Le moteur de la Hyundai proteste sous mon pied qui appuie encore sur l'accélérateur. Il n'y a toujours personne dans le rétro.

Dois je faire demi tour ?

Je pourrais encore... La route, devant, défile, bordée de feuilles mortes marron, rouille, terre ; le béton au milieu, rougi comme une cicatrice ancienne et toujours inflammée.

Elle veut que je l'accepte, faute de l'approuver.

Je peux encore faire demi tour.

Ce qui m'empêche vraiment, là, c'est que je suis même incapable de l'accepter. On n'est pas semblables, elle et moi. Elle a tué deux des nôtres, bordel. J'ai abattu Shane. Oui. Je l'ai fait.  Mais y a rien de comparable ! Ca n'a absolument rien à voir. Elle, elle a exécuté Karen et David. Sur une supposition, l'éventualité qu'ils soient la cause d'une hécatombe à la prison. Shane me menaçait ouvertement. C'était de la légitime défense. Pour une menace imminente et évidente. Karen et David auraient pu s'en remettre. Le massacre n'est pas venu d'eux mais de Patrick. Carol a parié sur l'avenir et elle a perdu. Elle a surtout joué toute seule, un jeu infâme.

*pov Daryl*

"La piste a disparu..."

Le pied sur la banquette, genou contre la portière, je regarde Michonne conduire une seconde avant de me retourner vers la vitre qui fait défiler un coup les champs, un coup les bois.

Le petit cristal vert clair danse entre mes doigts.

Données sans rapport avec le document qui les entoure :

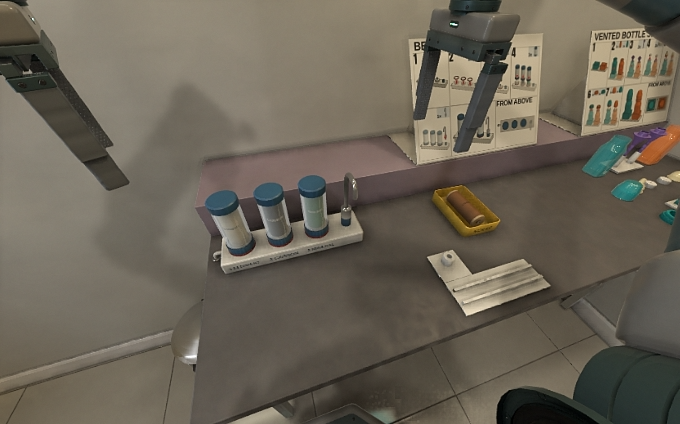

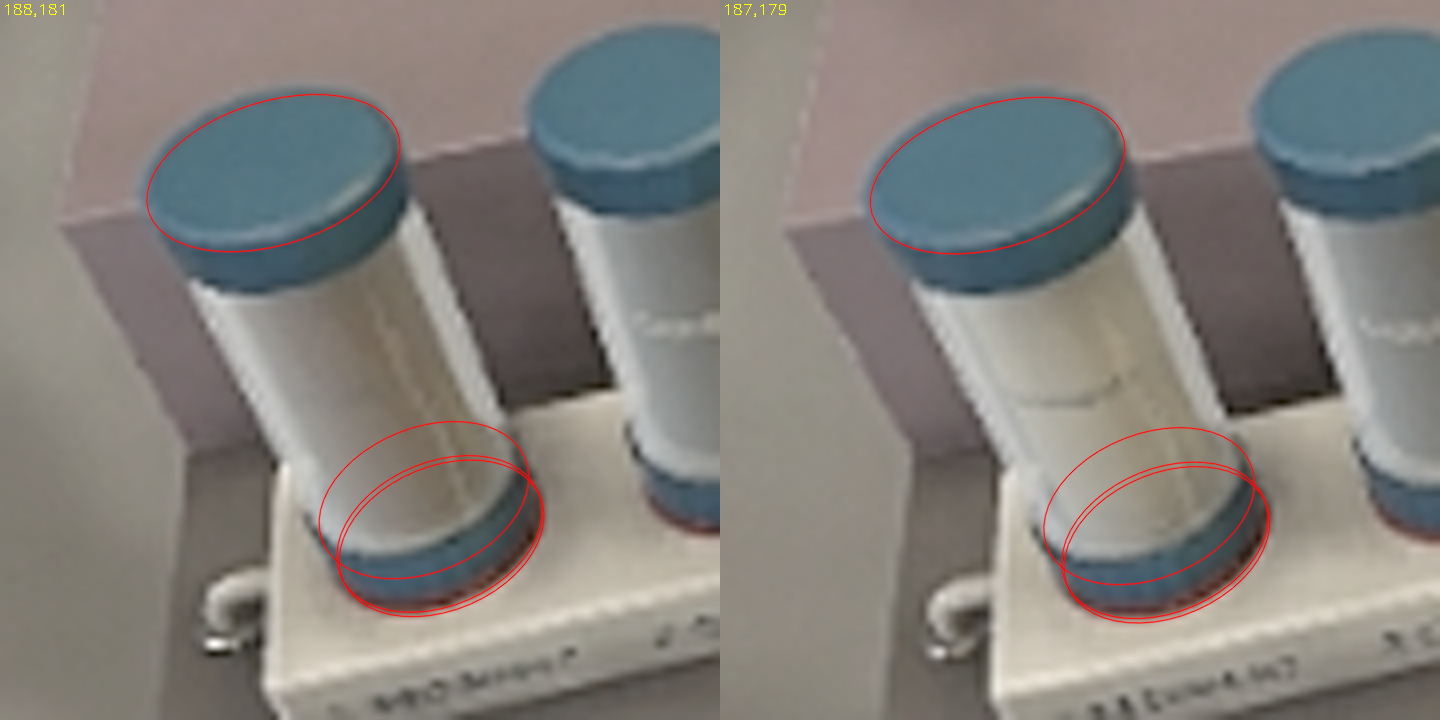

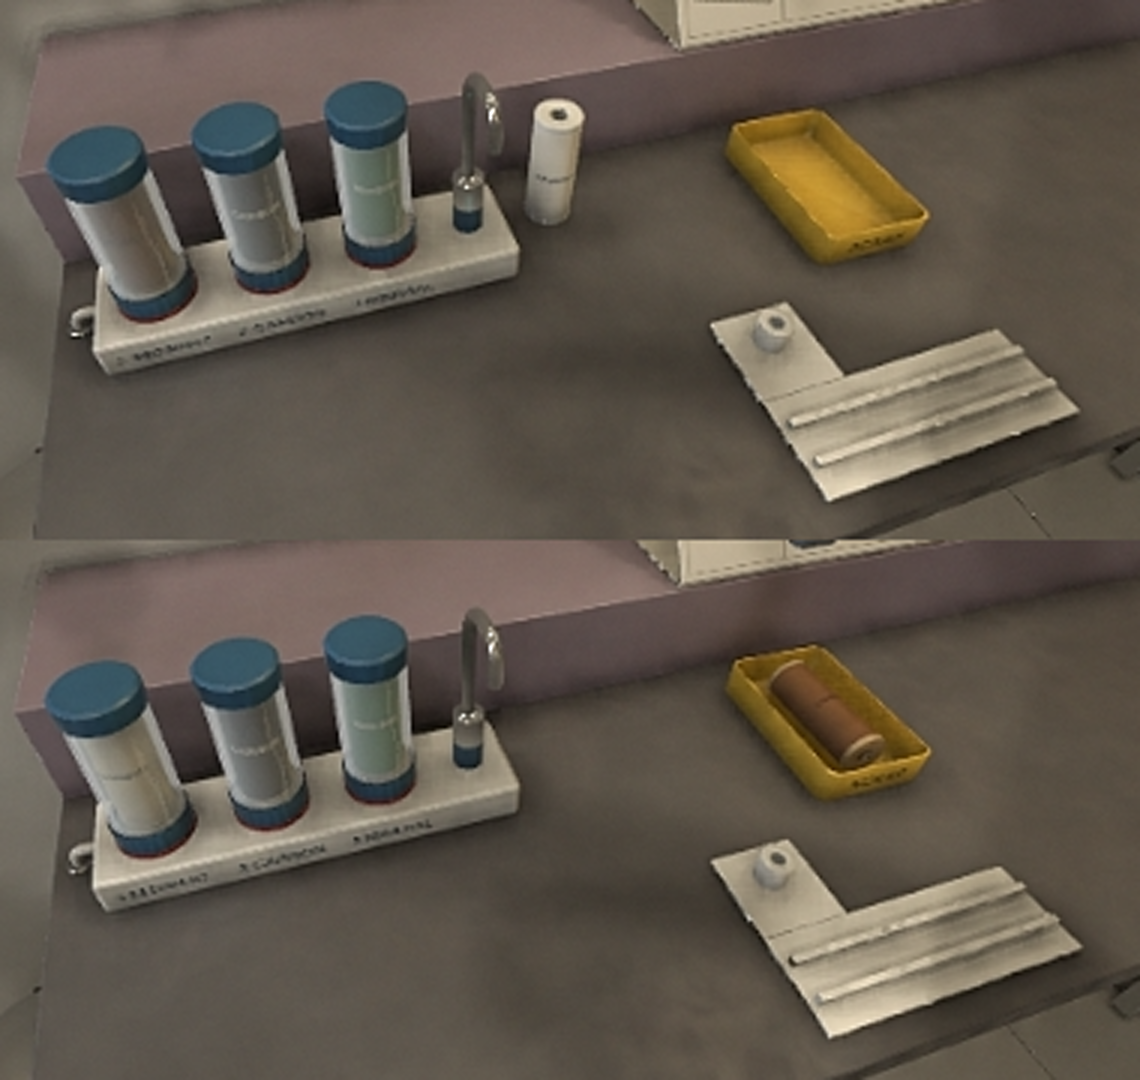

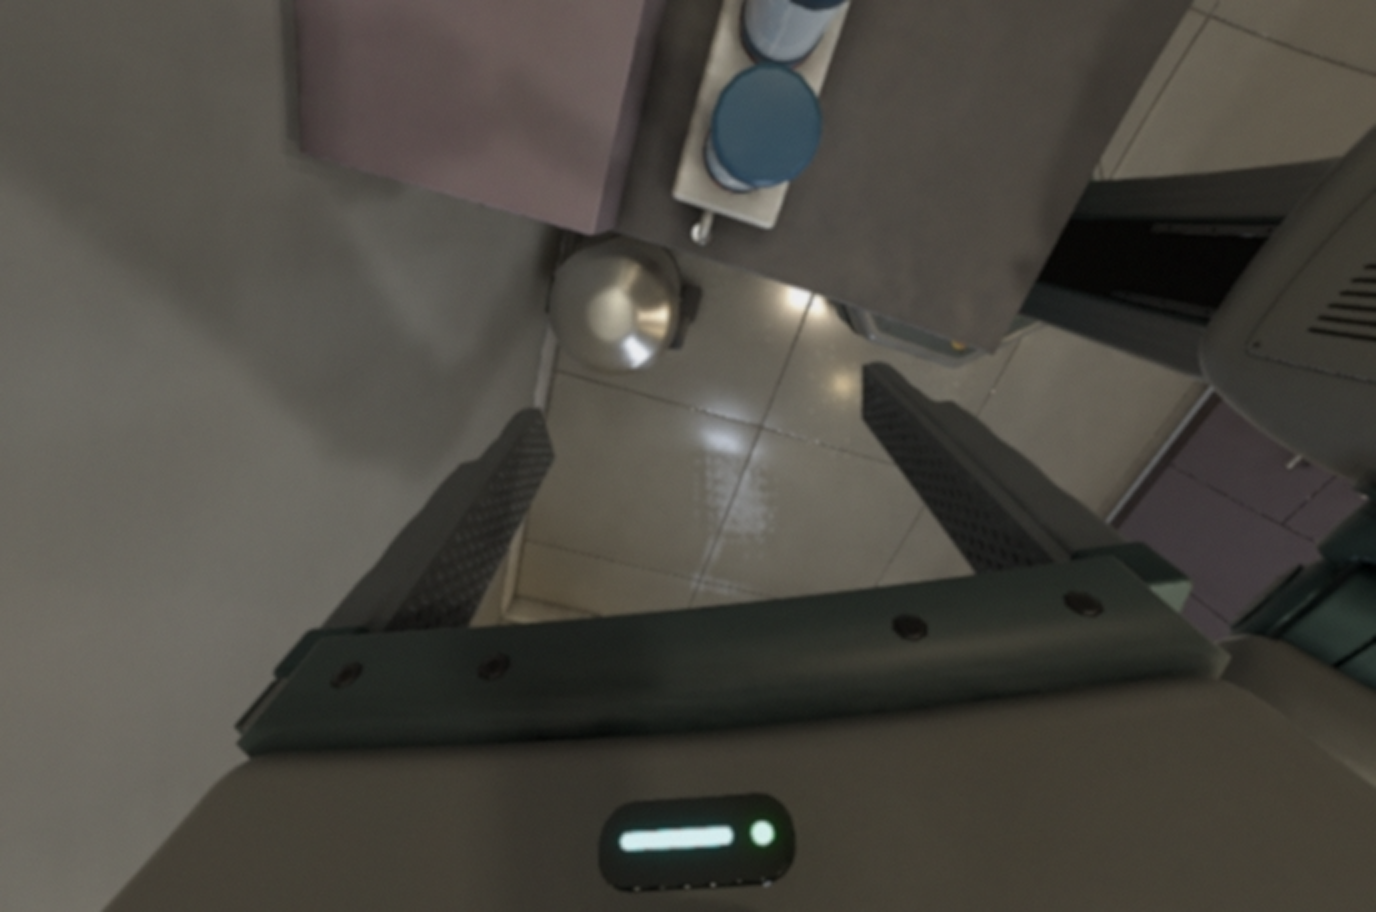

Chacun sa quête, sa vengeance, ou son espoir. Je réalise que tous cherchent un refuge, Michonne pour abriter sa rancœur même si elle dit ne plus être en colère, Carol pour cadrer sa stabilité, et Rick pour tout reconstruire. Quant à Y/n...

Y/n se contente de vivre, au jour le jour, tout comme moi. Elle chope toujours le bon côté des choses, sans se laisser envahir par les paquets d'emmerdes qui nous tombent sur le nez à longueur de temps. Et que je me trimbale comme un pauvre con. C'est ça sa force : son optimisme qui me pète les rouleaux. J'ai pas ça, moi. Mais p't être qu'en la côtoyant encore un peu, j'apprendrai à ressentir un poil de son espoir en l'avenir. J'pourrais m'y familiariser, qui sait ? Elle me prend tellement la tête depuis des semaines, putain !

Mais sans elle, sans eux, c'est quoi mon truc à moi ?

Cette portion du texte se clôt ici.